Distance between A and B is √12 or 3.46

Question 2. Calculate the distance between the points X(-10, -12) and Y(-2, 3)?

Solution:

Here to find the distance between point X and Y

Applying distance formula

d = $\sqrt{(x_2-x_1)^2+(y_2-y_1)^2}$

d = $\sqrt{(-2-(-10))^2+(3-(-12))^2}\\ =\sqrt{(-2+10)^2+(3+12)^2}\\ =\sqrt{(8)^2+(15)^2}\\ =\sqrt{64+225}\\ =\sqrt{289}$

d = 17

Distance between X and Y is 17.

Question 3. Find the distance between P(-10, -20) and Q(-1, -2)?

Solution:

Here to find the distance between P and Q

Applying distance formula

d = $\sqrt{(x_2-x_1)^2+(y_2-y_1)^2}$

d = $\sqrt{(-1-(-10))^2+(-2-(-20))^2}\\ =\sqrt{(-1+10)^2+(-2+20)^2}\\ =\sqrt{(9)^2+(18)^2}\\ =\sqrt{81+324}\\ =\sqrt{405}$

Distance between P and Q is √405 or 20.12.

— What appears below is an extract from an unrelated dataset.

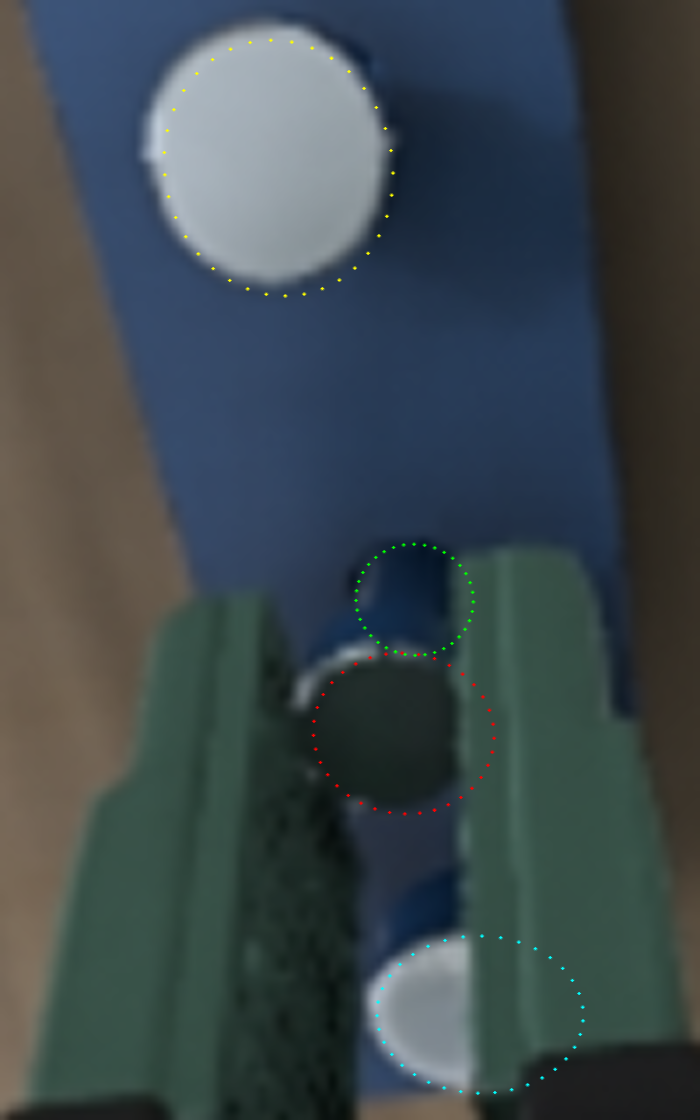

Question 4. Find the distance between two points A(445, 550) and B(-445, -550)?

Solution:

Here to find the distance between A and B

Applying distance formula

d = $\sqrt{(x_2-x_1)^2+(y_2-y_1)^2}$

d = $\sqrt{(-445-(445))^2+(-550-(550))^2}\\ =\sqrt{(-445-445)^2+(-550-550)^2}\\ =\sqrt{(-890)^2+(-1100)^2}\\ =\sqrt{792100+1210000}\\ =\sqrt{2002100}$

Distance between A and B is √2002100 or 1414.95.